Collecting and Sharing Social Media Data for Academic Research: A hands-on tutorial to collect and publish data on the Social Media Archive at ICPSR (SOMAR)
Welcome to the webiste for the SOMAR tutorial at ICWSM 2023!
This tutorial assumes a beginner-level knowledge of Python (>=3.0) programming language and Jupyter notebook environment. Please have these installed before the tutorial.
Note: The instructor will be using a Linux-based system during the tutorial, but participants are welcome to use any OS, so long as they have a functioning Jupyter notebook and Python programing environment.
Install Pre-requisite Libraries
Install twarc2 by DocumentTheNow using Python pip3 (can be done at the beginning of the tutorial)
pip3 install twarc2
Install following packages httpx as follows (for Mastodon):
pip3 install httpx
Create an account on Mastodon. We will setup the API during the tutorial.
Tutorial Resources
Tutorial Slides - Anmol Panda (to be updated after the program)
Tutorial Slides - Marley Kalt ( to be updated after the program)
The Social Media Archive (SOMAR) is a revolutionary initiative and data resource that makes social media data accessible and useful to researchers like never before. Housed in the Inter-university Consortium for Political and Social Research (ICPSR) at the University of Michigan Institute for Social Research (ISR), SOMAR will democratize access to some of the most consequential information in contemporary society. From the emotional well-being of local youth to the outcomes of global political processes, social media play a critical, but poorly understood, role in socio-political life. Social media platforms contain a treasure trove of information that can help us better understand human behavior, social systems, and psychological processes.
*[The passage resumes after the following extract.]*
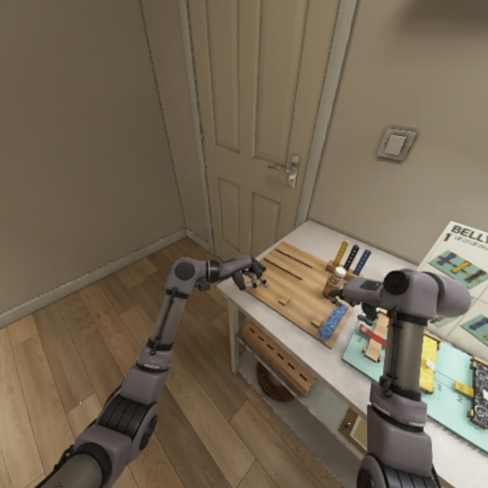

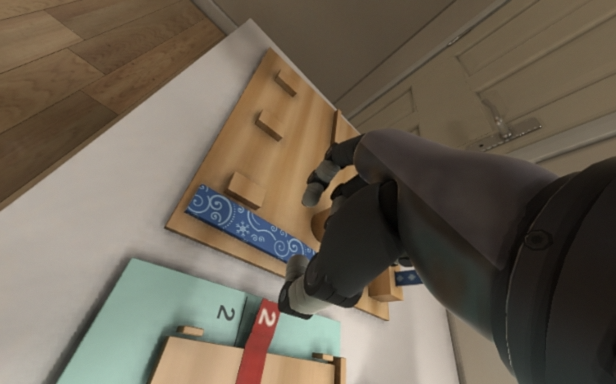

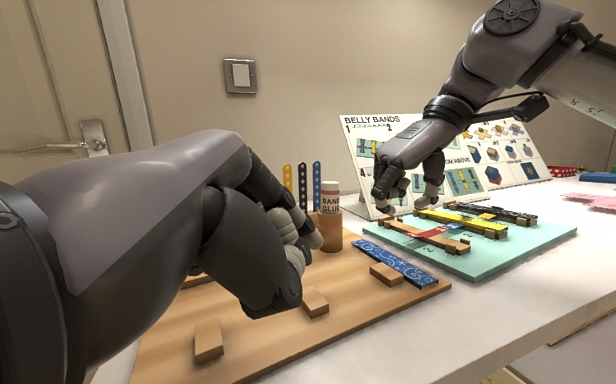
SOMAR’s mission is to provide a centralized and reliable repository for social media research data. Our archive contains a wide range of data collected from large-scale social media platforms such as Twitter, Facebook, Instagram, and Reddit, as well as smaller, more specialized data sets focused on specific research topics. The data in our archive takes two forms. They can be public, i.e., available for immediate download, and/or restricted, i.e., available within our secure data enclave after receiving approval following a submitted restricted data application.